• Standardised shorter regimens versus individualised longer regimens for multidrug-resistant TB

      Abidi, S; Achar, J; Neino, M; Bang, D; Benedetti, A; Brode, S; Campbell, J; Casas, E; Conradie, F; Dravniece, G; et al. (European Respiratory Society (ERS), 2019-12-20)
      We sought to compare the effectiveness of two WHO-recommended regimens for the treatment of rifampin- or multidrug-resistant (RR/MDR) tuberculosis: a standardised regimen of 9-12 months (the "shorter regimen"), and individualised regimens of ≥20 months ("longer regimens").We collected individual patient data from observational studies identified through systematic reviews and a public call for data. We included patients meeting WHO eligibility criteria for the shorter regimen: not previously treated with second-line drugs, and with fluoroquinolone- and second-line injectable agent-susceptible RR/MDR tuberculosis. We used propensity score matched, mixed-effects meta-regression to calculate adjusted odds ratios and adjusted risk differences (aRD) for failure or relapse, death within 12 months of treatment initiation, and loss to follow-up.We included 2625/3378 (77.7%) individuals from 9 studies of shorter regimens, and 2717/13104 (20.7%) from 53 studies of longer regimens. Treatment success was higher with the shorter regimen than with longer regimens (pooled proportions: 80.0% versus 75.3%), due to less loss to follow-up with the former (aRD, -0.15 95%CI: -0.17 to -0.12).

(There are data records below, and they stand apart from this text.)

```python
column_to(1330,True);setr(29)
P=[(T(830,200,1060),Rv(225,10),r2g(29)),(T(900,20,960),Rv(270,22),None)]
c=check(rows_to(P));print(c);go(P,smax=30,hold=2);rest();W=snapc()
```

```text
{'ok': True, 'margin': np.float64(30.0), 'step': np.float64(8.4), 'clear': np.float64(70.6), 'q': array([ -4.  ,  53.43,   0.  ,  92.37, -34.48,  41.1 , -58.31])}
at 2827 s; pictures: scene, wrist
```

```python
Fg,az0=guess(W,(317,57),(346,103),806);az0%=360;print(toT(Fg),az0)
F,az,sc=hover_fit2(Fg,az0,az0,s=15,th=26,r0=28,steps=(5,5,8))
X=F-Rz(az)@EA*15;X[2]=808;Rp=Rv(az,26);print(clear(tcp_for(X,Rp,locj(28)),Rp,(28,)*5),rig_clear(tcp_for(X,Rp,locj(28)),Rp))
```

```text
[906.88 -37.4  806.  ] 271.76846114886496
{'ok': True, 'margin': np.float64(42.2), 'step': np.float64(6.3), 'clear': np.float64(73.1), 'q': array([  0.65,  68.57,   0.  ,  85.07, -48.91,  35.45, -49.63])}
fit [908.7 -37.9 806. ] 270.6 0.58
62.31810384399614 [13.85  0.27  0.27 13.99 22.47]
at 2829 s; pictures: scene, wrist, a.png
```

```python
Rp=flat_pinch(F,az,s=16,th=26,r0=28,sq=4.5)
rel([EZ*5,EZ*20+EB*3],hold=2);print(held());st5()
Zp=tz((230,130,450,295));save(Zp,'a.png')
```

The risk difference for failure or relapse was slightly higher with the shorter regimen overall (0.02, 95%CI: 0 to 0.05), and greater in magnitude with baseline resistance to pyrazinamide (0.12, 95%CI: 0.07 to 0.16), prothionamide/ethionamide (0.07, 95%CI: -0.01 to 0.16), or ethambutol (0.09, 95%CI: 0.04 to 0.13).In patients meeting WHO criteria for its use, the standardised shorter regimen was associated with substantially less loss to follow-up during treatment as compared to individualised longer regimens, and with more failure/relapse in the presence of resistance to component medications. Our findings support the need to improve access to reliable drug susceptibility testing.